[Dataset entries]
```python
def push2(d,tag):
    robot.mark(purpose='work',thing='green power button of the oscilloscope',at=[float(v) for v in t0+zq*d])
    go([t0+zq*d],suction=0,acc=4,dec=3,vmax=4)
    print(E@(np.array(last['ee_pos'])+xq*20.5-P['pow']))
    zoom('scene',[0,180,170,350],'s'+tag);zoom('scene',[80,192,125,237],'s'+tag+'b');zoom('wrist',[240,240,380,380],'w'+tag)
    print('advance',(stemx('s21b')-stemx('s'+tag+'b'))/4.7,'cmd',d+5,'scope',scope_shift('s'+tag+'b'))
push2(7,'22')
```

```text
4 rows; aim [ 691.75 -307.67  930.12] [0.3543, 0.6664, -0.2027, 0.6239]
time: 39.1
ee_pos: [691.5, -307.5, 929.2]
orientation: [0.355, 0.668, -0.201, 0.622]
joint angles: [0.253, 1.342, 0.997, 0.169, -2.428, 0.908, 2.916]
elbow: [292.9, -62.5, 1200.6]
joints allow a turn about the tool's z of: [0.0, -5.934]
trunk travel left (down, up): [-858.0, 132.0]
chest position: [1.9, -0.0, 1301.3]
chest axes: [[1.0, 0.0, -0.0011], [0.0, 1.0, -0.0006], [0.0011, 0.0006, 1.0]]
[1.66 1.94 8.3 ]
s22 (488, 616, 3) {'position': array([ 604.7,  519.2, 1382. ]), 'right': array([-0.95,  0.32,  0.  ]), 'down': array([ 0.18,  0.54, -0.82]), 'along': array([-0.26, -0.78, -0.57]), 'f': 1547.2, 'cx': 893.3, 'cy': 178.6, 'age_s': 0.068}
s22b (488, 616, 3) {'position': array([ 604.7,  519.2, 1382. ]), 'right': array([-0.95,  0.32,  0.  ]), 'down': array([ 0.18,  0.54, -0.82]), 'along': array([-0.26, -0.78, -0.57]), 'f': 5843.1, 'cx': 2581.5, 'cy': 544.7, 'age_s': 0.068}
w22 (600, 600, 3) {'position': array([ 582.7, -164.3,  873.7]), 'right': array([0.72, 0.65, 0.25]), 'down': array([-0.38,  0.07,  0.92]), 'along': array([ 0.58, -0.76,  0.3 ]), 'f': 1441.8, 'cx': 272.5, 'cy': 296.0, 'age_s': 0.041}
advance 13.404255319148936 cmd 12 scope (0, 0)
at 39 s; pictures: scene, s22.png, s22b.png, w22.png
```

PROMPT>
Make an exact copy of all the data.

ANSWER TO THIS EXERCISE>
```python
def push2(d,tag):
    robot.mark(purpose='work',thing='green power button of the oscilloscope',at=[float(v) for v in t0+zq*d])
    go([t0+zq*d],suction=0,acc=4,dec=3,vmax=4)
    print(E@(np.array(last['ee_pos'])+xq*20.5-P['pow']))
    zoom('scene',[0,180,170,350],'s'+tag);zoom('scene',[80,192,125,237],'s'+tag+'b');zoom('wrist',[240,240,380,380],'w'+tag)
    print('advance',(stemx('s21b')-stemx('s'+tag+'b'))/4.7,'cmd',d+5,'scope',scope_shift('s'+tag+'b'))
push2(7,'22')
```

```text
4 rows; aim [ 691.75 -307.67  930.12] [0.3543, 0.6664, -0.2027, 0.6239]
time: 39.1
ee_pos: [691.5, -307.5, 929.2]
orientation: [0.355, 0.668, -0.201, 0.622]
joint angles: [0.253, 1.342, 0.997, 0.169, -2.428, 0.908, 2.916]
elbow: [292.9, -62.5, 1200.6]
joints allow a turn about the tool's z of: [0.0, -5.934]
trunk travel left (down, up): [-858.0, 132.0]
chest position: [1.9, -0.0, 1301.3]
chest axes: [[1.0, 0.0, -0.0011], [0.0, 1.0, -0.0006], [0.0011, 0.0006, 1.0]]
[1.66 1.94 8.3 ]
s22 (488, 616, 3) {'position': array([ 604.7,  519.2, 1382. ]), 'right': array([-0.95,  0.32,  0.  ]), 'down': array([ 0.18,  0.54, -0.82]), 'along': array([-0.26, -0.78, -0.57]), 'f': 1547.2, 'cx': 893.3, 'cy': 178.6, 'age_s': 0.068}
s22b (488, 616, 3) {'position': array([ 604.7,  519.2, 1382. ]), 'right': array([-0.95,  0.32,  0.  ]), 'down': array([ 0.18,  0.54, -0.82]), 'along': array([-0.26, -0.78, -0.57]), 'f': 5843.1, 'cx': 2581.5, 'cy': 544.7, 'age_s': 0.068}
w22 (600, 600, 3) {'position': array([ 582.7, -164.3,  873.7]), 'right': array([0.72, 0.65, 0.25]), 'down': array([-0.38,  0.07,  0.92]), 'along': array([ 0.58, -0.76,  0.3 ]), 'f': 1441.8, 'cx': 272.5, 'cy': 296.0, 'age_s': 0.041}
advance 13.404255319148936 cmd 12 scope (0, 0)
at 39 s; pictures: scene, s22.png, s22b.png, w22.png
```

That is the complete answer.